The Ecuadorian teachers who are residing abroad feel that the Ecuadorian government should return us to our teaching posts so that we can return to our country. We left due to the economic slaughter that occurred in the country. With our remittances from abroad we help not only our families, but the State in general so much that the remittances were the second largest source of national revenue after oil and helped Ecuador to get out of the crisis. On the other side, Ecuadorian teachers cannot work in Spain. They do not recognize our degrees here even though we have prepared and worked within the Spanish system. Moreover, due to the crisis throughout Spain there is no work. [At the time of this interview, unemployment was over 27%.]

Professionally, the barriers that have been imposed on us in Spain create a sense of deception. After you have carefully prepared for many years, put in the effort to become part of the profession, and even though we use the same pedagogical system, you will not be accepted into teaching, because according to them, your degree is not valid.

It would have been of great importance to recognize our professional pedagogical degrees with a short course or workshop. Having prepared ourselves in the Spanish system, it would be useful to be able to maintain our professional development in a series with instructors or Spanish nationals trained here. They should give us the same treatment or better opportunities to participate in the civil service exams."

 

Canadian teacher, Damianne President, has worked in India, Sudan, Japan and Czech Republic in the last 10 years.

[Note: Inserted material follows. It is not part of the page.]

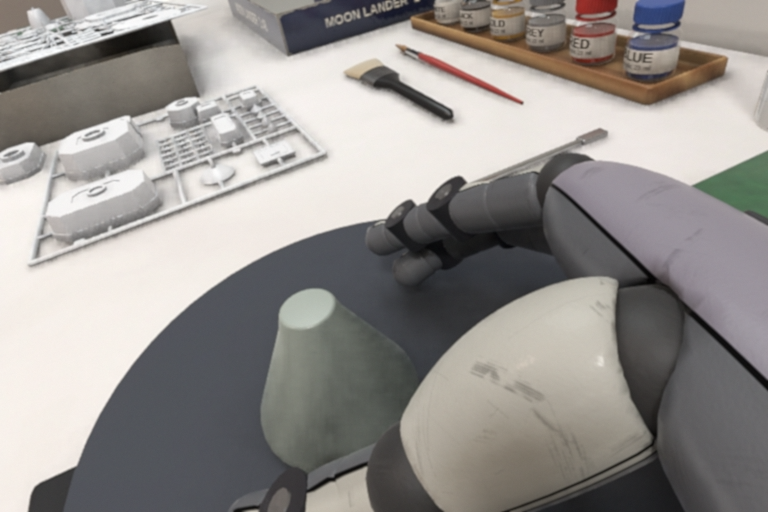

"I have been working overseas for 10 years. As a student, I never considered working overseas. However, I graduated with my Bachelor of Education when there was a shortage of jobs for teachers. I needed a full time job to meet my responsibilities and, in my job search, came across a job fair for international schools. I attended the fair, having been warned by the recruitment agency that it was unlikely that I would find a job there as a new teacher, and was offered three jobs. Out of Trinidad, Colombia and India, the last seemed most interesting. The school in India was a for profit school. We were given housing, a yearly ticket to our home of record, and a salary. All utilities were paid. However, it was sometimes challenging to get resources at the school, which was a constant reminder of the commercial nature of the school.

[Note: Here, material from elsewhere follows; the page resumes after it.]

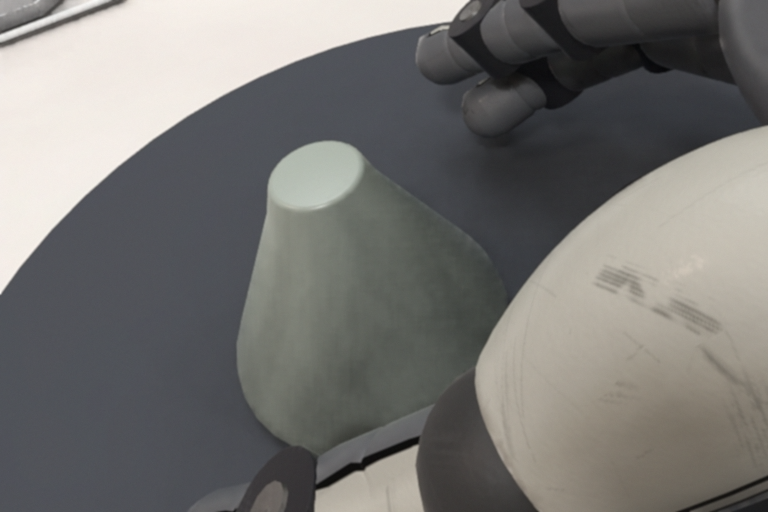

Since India, I've worked in not-for-profit schools in Sudan, Japan and the Czech Republic. They have all been international schools with international curricula. Benefits have included medical insurance and housing. Japan and Czech Republic were the most generous, with some dental and vision medical insurance as well as a retirement contribution from the school.

My first three schools were small K-12 schools and there was always a lot to do. There were frequent complaints from teachers of being overworked because we were all involved in curriculum development and other school improvement initiatives. This translated to lots of meetings and other work besides teaching. The positive aspect of this focus on school improvement is the ability to innovate in the classroom, with a focus on collaboration, creativity and authentic learning. I find the opportunity to be a teacher-leader and change agent very appealing in the international schools that I've chosen to work in.

To me, teaching in international schools allows me greater freedom to teach. I know that there are stateside schools that have similar programs but the bureaucracy of the US and Canada are daunting to me. Additionally, if I were to return to Canada to work in public schools now, I would be starting out as a new teacher and my international experience would be given no value. That alone is a huge deterrent to returning “home.” The other is the fact that I am third-culture and Canada no longer feels like home."